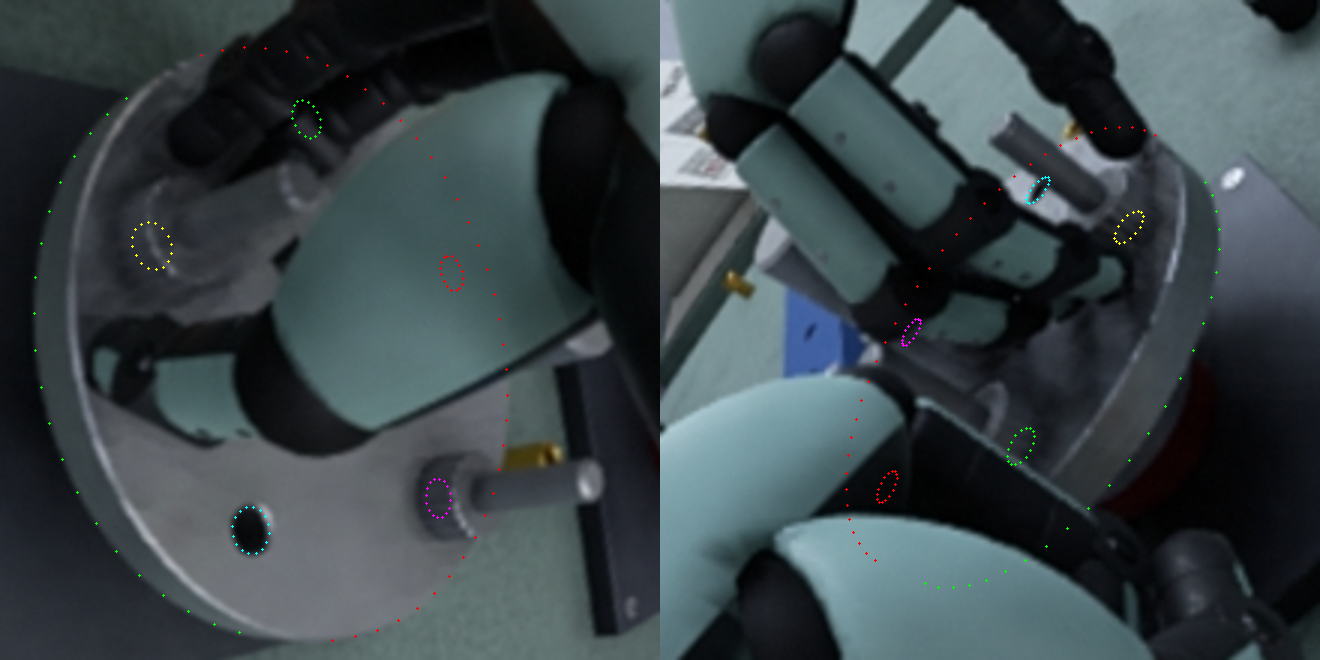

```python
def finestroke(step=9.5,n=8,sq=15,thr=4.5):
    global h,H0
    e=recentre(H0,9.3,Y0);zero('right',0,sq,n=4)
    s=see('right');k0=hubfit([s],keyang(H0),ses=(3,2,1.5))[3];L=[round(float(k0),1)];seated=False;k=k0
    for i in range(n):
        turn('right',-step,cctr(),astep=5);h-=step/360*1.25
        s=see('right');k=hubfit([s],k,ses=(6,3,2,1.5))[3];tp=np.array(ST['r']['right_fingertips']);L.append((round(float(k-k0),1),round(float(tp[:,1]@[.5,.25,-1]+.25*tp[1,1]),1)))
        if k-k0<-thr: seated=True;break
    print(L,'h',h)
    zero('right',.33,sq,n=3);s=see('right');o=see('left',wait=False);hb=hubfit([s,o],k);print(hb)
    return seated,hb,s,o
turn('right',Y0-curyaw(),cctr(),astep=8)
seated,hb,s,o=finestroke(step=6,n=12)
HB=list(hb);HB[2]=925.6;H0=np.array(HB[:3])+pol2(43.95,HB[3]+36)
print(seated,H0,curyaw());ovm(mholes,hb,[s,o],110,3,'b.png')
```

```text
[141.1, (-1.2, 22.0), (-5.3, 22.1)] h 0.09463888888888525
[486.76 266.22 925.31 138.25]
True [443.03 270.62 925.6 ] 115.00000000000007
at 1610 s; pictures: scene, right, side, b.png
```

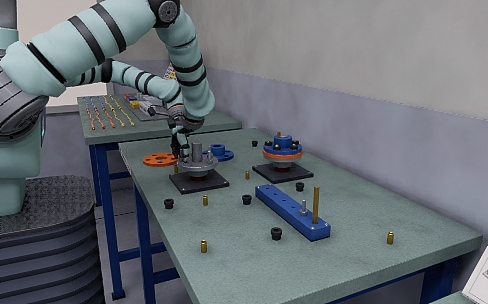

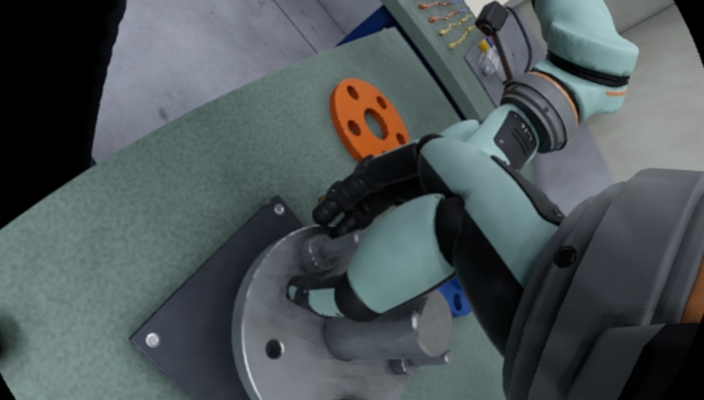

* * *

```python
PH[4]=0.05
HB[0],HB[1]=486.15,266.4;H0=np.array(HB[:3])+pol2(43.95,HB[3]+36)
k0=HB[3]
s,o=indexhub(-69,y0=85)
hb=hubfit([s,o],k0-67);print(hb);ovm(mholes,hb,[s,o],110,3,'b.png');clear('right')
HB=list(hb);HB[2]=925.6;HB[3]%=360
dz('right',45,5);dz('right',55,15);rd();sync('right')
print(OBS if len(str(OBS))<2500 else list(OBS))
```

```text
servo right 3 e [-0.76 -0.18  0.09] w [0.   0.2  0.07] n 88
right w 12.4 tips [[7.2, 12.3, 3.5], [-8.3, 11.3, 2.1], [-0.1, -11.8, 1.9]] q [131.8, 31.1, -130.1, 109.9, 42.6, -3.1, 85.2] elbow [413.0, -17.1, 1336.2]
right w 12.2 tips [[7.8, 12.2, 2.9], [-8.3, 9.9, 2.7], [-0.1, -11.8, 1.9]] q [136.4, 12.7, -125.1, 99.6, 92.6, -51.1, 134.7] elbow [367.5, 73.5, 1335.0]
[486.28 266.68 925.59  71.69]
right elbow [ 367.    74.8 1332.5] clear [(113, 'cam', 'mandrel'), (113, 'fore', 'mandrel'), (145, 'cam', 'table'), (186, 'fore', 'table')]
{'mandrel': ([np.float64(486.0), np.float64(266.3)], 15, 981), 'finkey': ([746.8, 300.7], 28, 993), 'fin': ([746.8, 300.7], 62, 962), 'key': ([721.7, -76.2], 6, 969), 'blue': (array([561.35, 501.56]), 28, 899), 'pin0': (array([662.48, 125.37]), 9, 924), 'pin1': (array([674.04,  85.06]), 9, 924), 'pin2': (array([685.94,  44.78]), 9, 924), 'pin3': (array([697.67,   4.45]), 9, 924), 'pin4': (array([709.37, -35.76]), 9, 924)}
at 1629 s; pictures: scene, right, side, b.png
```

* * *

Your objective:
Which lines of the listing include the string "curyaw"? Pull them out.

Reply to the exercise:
turn('right',Y0-curyaw(),cctr(),astep=8)
print(seated,H0,curyaw());ovm(mholes,hb,[s,o],110,3,'b.png')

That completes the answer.